67:16:14:01. Definitions. Terms defined in SDCL 36-11-2 have the same meaning when used in this chapter. In addition, terms used in this chapter mean:
(1) "Bioavailability," the degree to which a drug or other substance becomes available to the target tissue after administration;
(2) "Brand name," an arbitrarily adopted name that is given by a manufacturer to a drug to distinguish it as produced or sold by the manufacturer and which may be used and protected as a trademark;
(3) "Compounded medication," a therapeutic product prescribed by a licensed practitioner requiring the mixing together of two or more substances by the pharmacist or prescriber;
(4) "Consolidated price," a replacement for average wholesale price calculated according to the guidelines provided in the South Dakota Medicaid State Plan;
(5) "Contractor," a vendor that has a contract with the department to provide a list of drugs that are widely and consistently available to South Dakota pharmacies at a price that is less than the consolidated price;
(6) "Cost," for all drugs and supplies, the actual amount paid by the dispensing provider to the supplier after all discounts are deducted;
(7) "Estimated acquisition cost," for all drugs not subject to the federal upper limit pricing covered under the provisions of subdivision 67:16:14:06(3) or the state maximum allowable cost covered under the provisions of subdivision 67:16:14:06(4), the consolidated cost of the drug less 13 percent;
(8) "Generic drugs," drugs of similar chemical composition available from multiple sources and not protected by trademark registration;
(9) "Legend drugs," drugs which may be dispensed by prescription only;
(10) "Maintenance drugs," a medication that has been dispensed three times in the same strength, regardless of dosage schedule, in any combination of brand name or generic form, and used in the treatment of a chronic health condition;
(11) "Multiple-source drug," a drug that is sold in therapeutically equivalent forms under one or more brand names, available from two or more generic distributors, and available from one or more drug wholesale firms located in South Dakota;
(12) "Nonlegend drugs," drugs and supplies available without a prescription;
(13) "Over-the-counter" or "OTC," drugs available without a prescription which have been recommended by the P and T committee for coverage under the medical services program;
(14) "Pharmaceutical and therapeutics committee" or "P and T committee," the South Dakota medicaid pharmaceutical and therapeutics committee established under the provisions of Executive Order 2005-09;
(15) "Pharmacist," a person licensed to practice pharmacy under SDCL chapter 36-11 or by the state in which the pharmacist is located;
(16) "Pharmacy," a facility defined as a pharmacy under SDCL chapter 36-11 or by the state in which it is located;
(17) "PHS provider," an entity which participates as a public health service provider under the provisions of 42 U.S.C. § 256b(a)(4), except § 256b(a)(4)(C), as in effect on October 1, 1995, and provides covered drugs on an outpatient basis to an individual who is a patient of the PHS provider.
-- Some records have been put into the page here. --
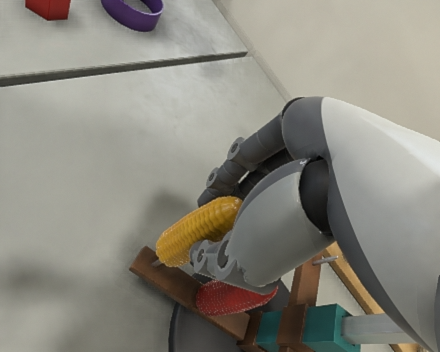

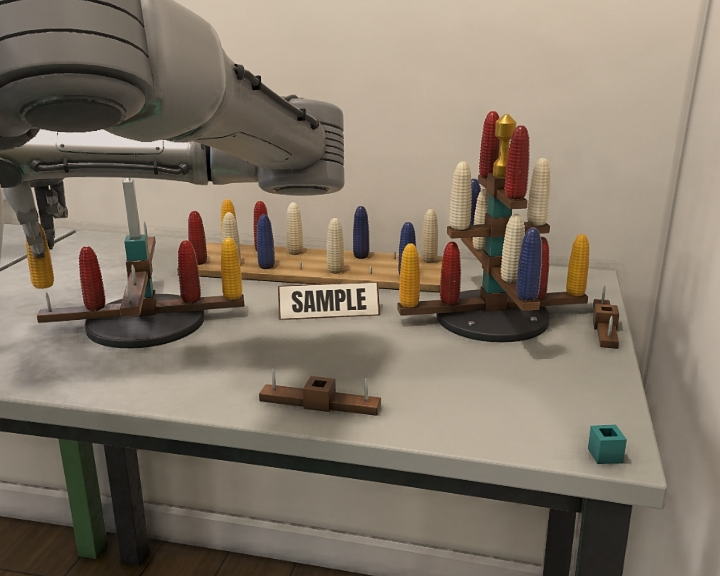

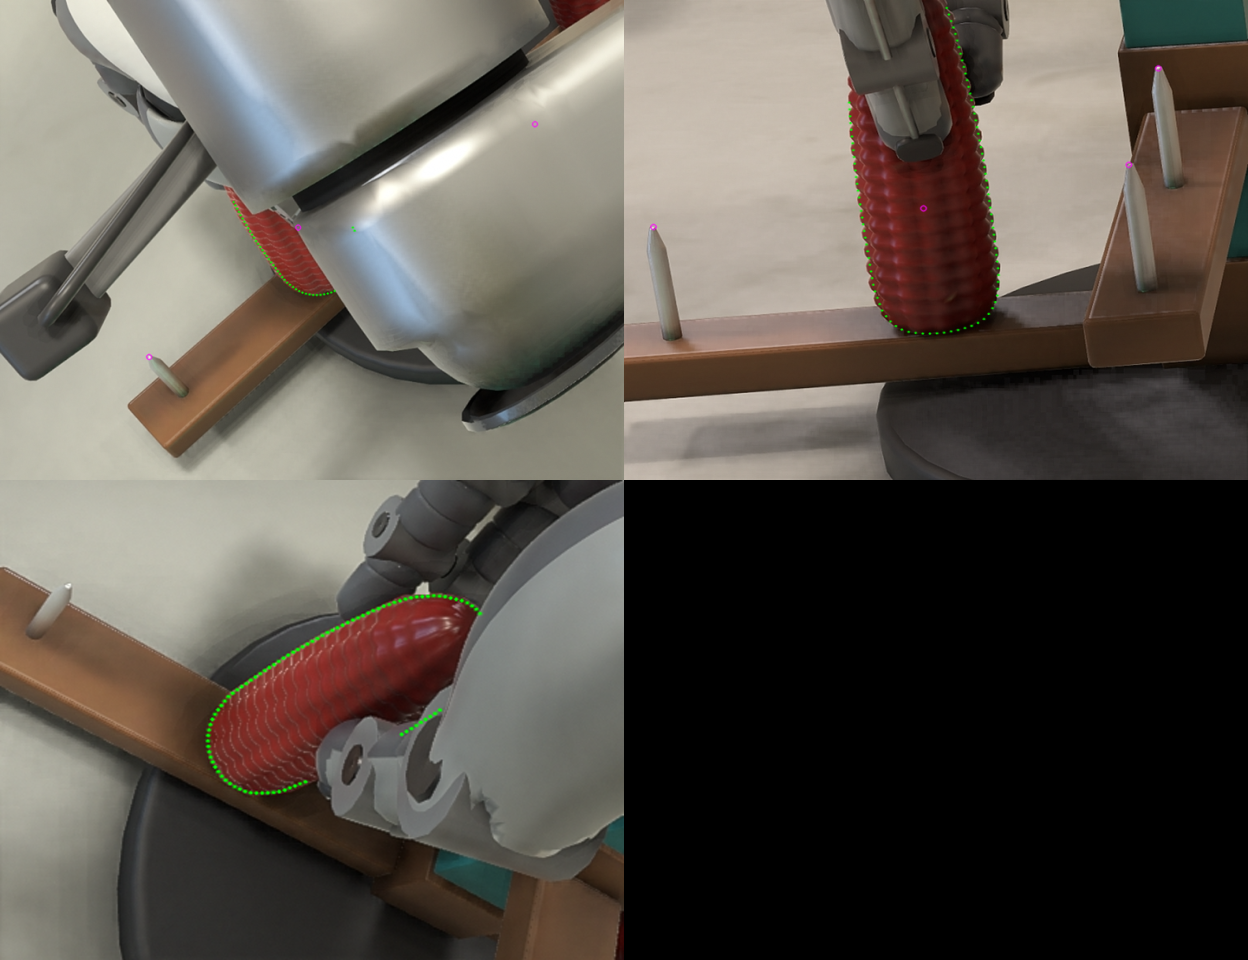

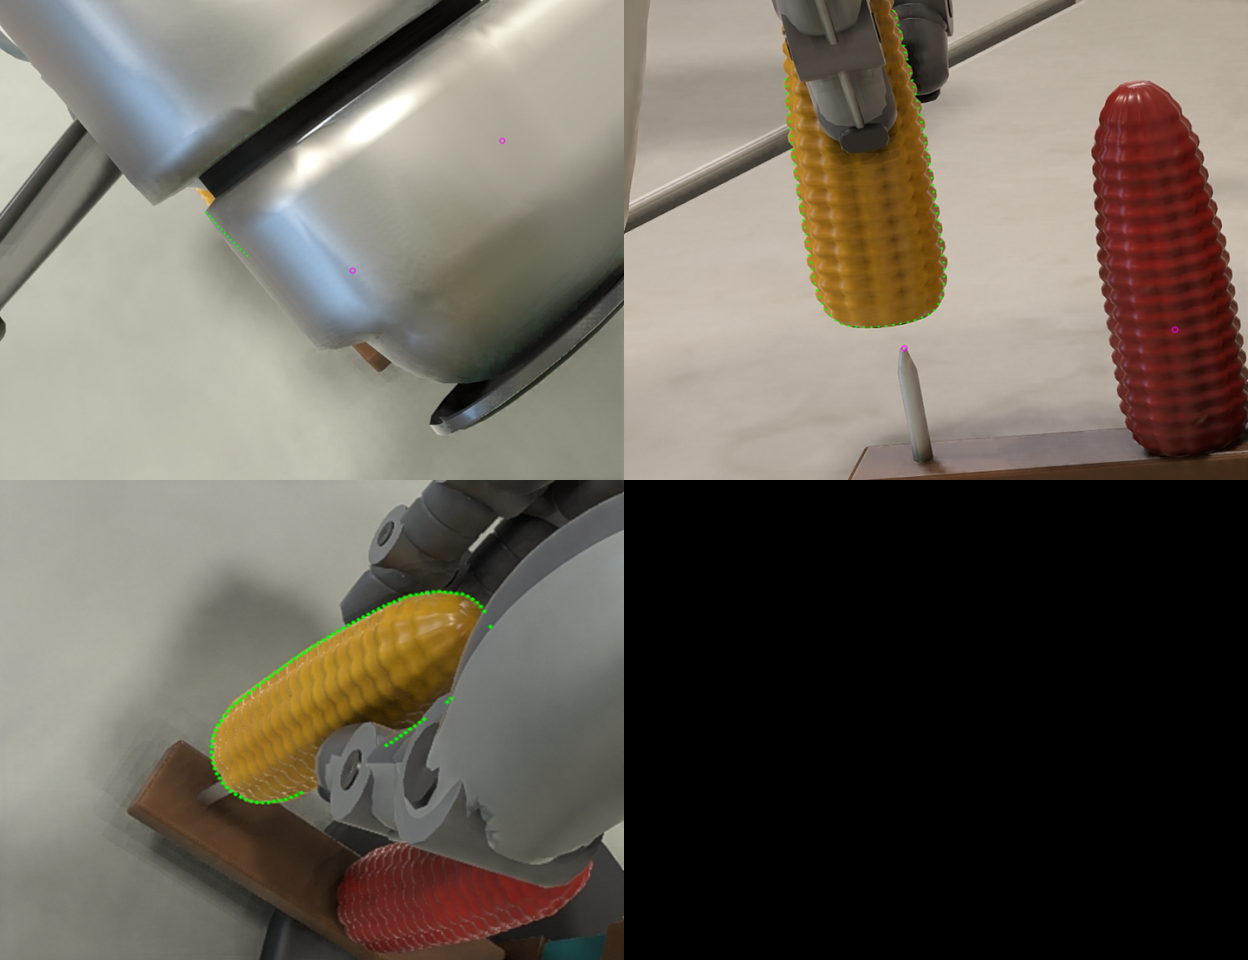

Entities operated by state or local government are not considered PHS providers;
(18) "State MAC list" or "state maximum allowable cost," the maximum allowable cost established by the department, in consultation with the contractor, for drugs listed on the state MAC list and covered under the provisions of this chapter;
(19) "Therapeutically equivalent," drug products that contain the same active ingredients and are identical in strength or concentration, dosage form, and route of administration with comparable bioavailability; and
(20) "Trademark," a device or word which points distinctly to the origin or ownership of the drug to which it is applied and whose exclusive use is legally reserved to the owner.
Source: SL 1975, ch 16, § 1; 1 SDR 77, effective May 29, 1975; 7 SDR 66, 7 SDR 89, effective July 1, 1981; 13 SDR 8, effective August 3, 1986; 14 SDR 46, effective September 28, 1987; 14 SDR 153, effective May 23, 1988; 16 SDR 234, effective July 1, 1990; 22 SDR 93, effective January 7, 1996; 29 SDR 113, effective February 13, 2003; 31 SDR 21, effective August 25, 2004; 34 SDR 68, effective September 12, 2007; 36 SDR 215, effective July 1, 2010; 36 SDR 215, adopted June 11, 2010, effective July 1, 2011; 37 SDR 236, effective June 28, 2011; 37 SDR 236, adopted June 8, 2011, effective July 1, 2012; 39 SDR 15, effective August 6, 2012.
General Authority: SDCL 28-6-1, 21 U.S.C. 801, 812.
Law Implemented: SDCL 28-6-1, 21 U.S.C. 801, 812.
Reference: South Dakota Medicaid State Plan, Attachment 4.19-B, page 20. Copies may be obtained from the Department of Social Services, Division of Medical Services, 700 Governors Drive, Pierre, South Dakota 57501.